In New York magazine, writer Jonathan Chait looks at the collapse of the Biden agenda, and the blame being heaped on West Virginia Sen. Joe Manchin for that collapse. "But Manchin is merely the most prominent author of a catastrophe that has a thousand fathers," Chait observes. He notes that Congress passed a stimulus bill that did worsen inflation, and then lacked the political capital to pass long-term spending measures that would not have made inflation worse, as "economic reason gave way to hysteria and folk wisdom." Still, the major fault lies elsewhere according to Chait. "The persistence of Democratic opposition to raising taxes on plutocrats remains the party's most damaging political liability," he writes, and I could not agree more. Unable to deliver an economic populist plank, the Democrats will continue to lose working-class voters.

Relatedly, in The Washington Post, Megan McArdle looks at the recent exchange between University of California at Berkeley law professor Khiara Bridges and Missouri Sen. Josh Hawley during a recent Senate hearing. The exchange, about transgender issues, went viral on social media. McArdle also looks at a prior exchange the professor had with Texas Sen. John Cornyn. McArdle said the exchanges seemed like a Rorschach test, with liberals thinking the professor won and conservatives awarding victory to the two GOP senators. McArdle writes:

Unlike a Rorschach test, however, this one has a right answer, and the progressives have it wrong. Moreover, the fact that they can't see just how badly this exchange went for their side shows what a big mistake it was to let academia and media institutions turn into left-wing monocultures.
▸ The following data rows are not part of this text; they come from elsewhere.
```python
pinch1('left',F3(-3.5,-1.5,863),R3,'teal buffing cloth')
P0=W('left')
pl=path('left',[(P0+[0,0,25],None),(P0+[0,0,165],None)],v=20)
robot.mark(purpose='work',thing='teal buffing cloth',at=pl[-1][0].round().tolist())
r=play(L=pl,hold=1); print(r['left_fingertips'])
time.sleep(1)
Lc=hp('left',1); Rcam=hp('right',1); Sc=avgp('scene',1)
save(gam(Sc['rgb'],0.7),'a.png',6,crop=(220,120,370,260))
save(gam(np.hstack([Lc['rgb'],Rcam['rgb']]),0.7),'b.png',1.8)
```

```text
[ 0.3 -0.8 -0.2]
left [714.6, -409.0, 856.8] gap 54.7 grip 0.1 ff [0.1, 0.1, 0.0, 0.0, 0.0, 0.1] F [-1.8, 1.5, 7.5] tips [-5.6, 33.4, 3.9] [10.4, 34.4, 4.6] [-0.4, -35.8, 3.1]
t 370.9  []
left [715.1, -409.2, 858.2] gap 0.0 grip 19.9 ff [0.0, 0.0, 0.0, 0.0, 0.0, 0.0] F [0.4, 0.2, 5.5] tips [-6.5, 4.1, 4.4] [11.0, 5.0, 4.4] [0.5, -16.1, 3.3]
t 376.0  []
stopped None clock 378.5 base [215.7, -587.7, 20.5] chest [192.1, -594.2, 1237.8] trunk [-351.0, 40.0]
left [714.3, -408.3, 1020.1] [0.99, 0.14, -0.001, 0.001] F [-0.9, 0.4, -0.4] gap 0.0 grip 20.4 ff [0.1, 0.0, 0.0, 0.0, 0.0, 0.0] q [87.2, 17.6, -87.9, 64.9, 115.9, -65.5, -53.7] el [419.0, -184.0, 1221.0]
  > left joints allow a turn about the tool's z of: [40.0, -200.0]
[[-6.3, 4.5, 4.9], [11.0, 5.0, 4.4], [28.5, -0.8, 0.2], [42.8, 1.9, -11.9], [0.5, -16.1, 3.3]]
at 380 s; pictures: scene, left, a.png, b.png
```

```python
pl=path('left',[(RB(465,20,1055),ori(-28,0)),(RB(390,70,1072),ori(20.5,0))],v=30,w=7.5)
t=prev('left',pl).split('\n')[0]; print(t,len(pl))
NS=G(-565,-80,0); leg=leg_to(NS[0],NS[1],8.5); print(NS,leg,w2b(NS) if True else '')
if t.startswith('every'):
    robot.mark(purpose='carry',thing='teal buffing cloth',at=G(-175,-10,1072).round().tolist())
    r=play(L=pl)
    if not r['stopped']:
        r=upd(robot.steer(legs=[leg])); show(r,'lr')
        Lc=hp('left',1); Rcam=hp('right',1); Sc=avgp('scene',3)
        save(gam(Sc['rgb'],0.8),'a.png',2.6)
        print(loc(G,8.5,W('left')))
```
McArdle dissects the monoculture brilliantly. The problem here is not only that the Democratic establishment has become tone-deaf and is likely to get clobbered because it has become the party of the faculty lounge, it is that this preference for precise, academic language that makes no sense to the average person invites a backlash not just against Democrats but against vulnerable transgender persons.

At Architecture Daily, a look at several ongoing projects in New York, as the city that never sleeps confronts climate change, intermodal transportation issues and affordable housing issues. Along the way, there is some stunning architecture.